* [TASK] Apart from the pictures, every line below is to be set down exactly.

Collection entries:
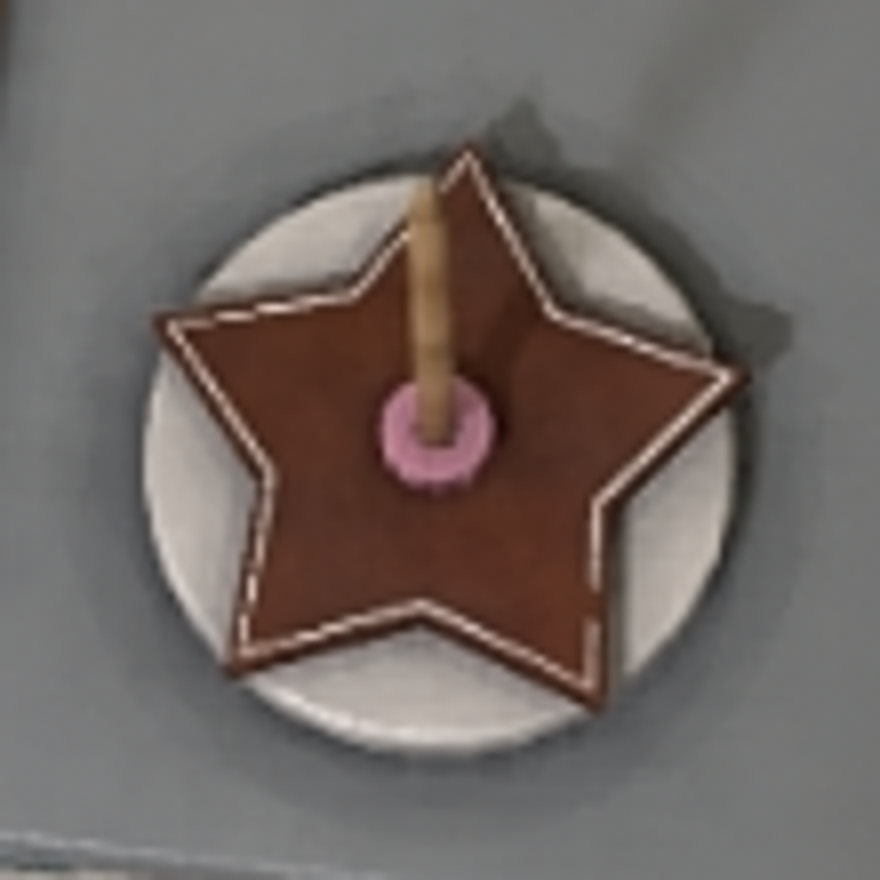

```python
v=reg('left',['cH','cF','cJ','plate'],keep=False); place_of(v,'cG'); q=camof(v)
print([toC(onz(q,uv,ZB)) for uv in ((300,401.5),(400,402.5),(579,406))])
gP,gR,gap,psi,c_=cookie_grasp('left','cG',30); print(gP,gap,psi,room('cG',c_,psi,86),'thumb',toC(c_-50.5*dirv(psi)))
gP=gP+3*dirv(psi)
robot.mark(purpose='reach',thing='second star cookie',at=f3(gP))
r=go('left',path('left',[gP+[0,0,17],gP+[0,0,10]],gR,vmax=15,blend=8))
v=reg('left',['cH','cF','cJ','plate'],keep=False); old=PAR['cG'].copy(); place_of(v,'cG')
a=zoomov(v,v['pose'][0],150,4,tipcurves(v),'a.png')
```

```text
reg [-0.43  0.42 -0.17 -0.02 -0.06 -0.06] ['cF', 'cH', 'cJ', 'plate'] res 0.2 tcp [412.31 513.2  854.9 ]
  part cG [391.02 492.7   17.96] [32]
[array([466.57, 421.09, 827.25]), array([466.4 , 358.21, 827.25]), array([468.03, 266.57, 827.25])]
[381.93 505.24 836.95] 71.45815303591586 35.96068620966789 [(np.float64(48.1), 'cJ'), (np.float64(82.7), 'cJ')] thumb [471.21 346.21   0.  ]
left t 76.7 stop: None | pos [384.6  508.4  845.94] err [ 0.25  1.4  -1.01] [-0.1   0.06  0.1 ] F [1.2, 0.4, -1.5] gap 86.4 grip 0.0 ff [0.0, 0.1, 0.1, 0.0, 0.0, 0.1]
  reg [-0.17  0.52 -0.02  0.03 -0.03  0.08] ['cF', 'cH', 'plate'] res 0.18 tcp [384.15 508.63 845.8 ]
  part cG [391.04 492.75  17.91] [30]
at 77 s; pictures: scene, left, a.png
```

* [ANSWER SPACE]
```python
v=reg('left',['cH','cF','cJ','plate'],keep=False); place_of(v,'cG'); q=camof(v)
print([toC(onz(q,uv,ZB)) for uv in ((300,401.5),(400,402.5),(579,406))])
gP,gR,gap,psi,c_=cookie_grasp('left','cG',30); print(gP,gap,psi,room('cG',c_,psi,86),'thumb',toC(c_-50.5*dirv(psi)))
gP=gP+3*dirv(psi)
robot.mark(purpose='reach',thing='second star cookie',at=f3(gP))
r=go('left',path('left',[gP+[0,0,17],gP+[0,0,10]],gR,vmax=15,blend=8))
v=reg('left',['cH','cF','cJ','plate'],keep=False); old=PAR['cG'].copy(); place_of(v,'cG')
a=zoomov(v,v['pose'][0],150,4,tipcurves(v),'a.png')
```

```text
reg [-0.43  0.42 -0.17 -0.02 -0.06 -0.06] ['cF', 'cH', 'cJ', 'plate'] res 0.2 tcp [412.31 513.2  854.9 ]
  part cG [391.02 492.7   17.96] [32]
[array([466.57, 421.09, 827.25]), array([466.4 , 358.21, 827.25]), array([468.03, 266.57, 827.25])]
[381.93 505.24 836.95] 71.45815303591586 35.96068620966789 [(np.float64(48.1), 'cJ'), (np.float64(82.7), 'cJ')] thumb [471.21 346.21   0.  ]
left t 76.7 stop: None | pos [384.6  508.4  845.94] err [ 0.25  1.4  -1.01] [-0.1   0.06  0.1 ] F [1.2, 0.4, -1.5] gap 86.4 grip 0.0 ff [0.0, 0.1, 0.1, 0.0, 0.0, 0.1]
  reg [-0.17  0.52 -0.02  0.03 -0.03  0.08] ['cF', 'cH', 'plate'] res 0.18 tcp [384.15 508.63 845.8 ]
  part cG [391.04 492.75  17.91] [30]
at 77 s; pictures: scene, left, a.png
```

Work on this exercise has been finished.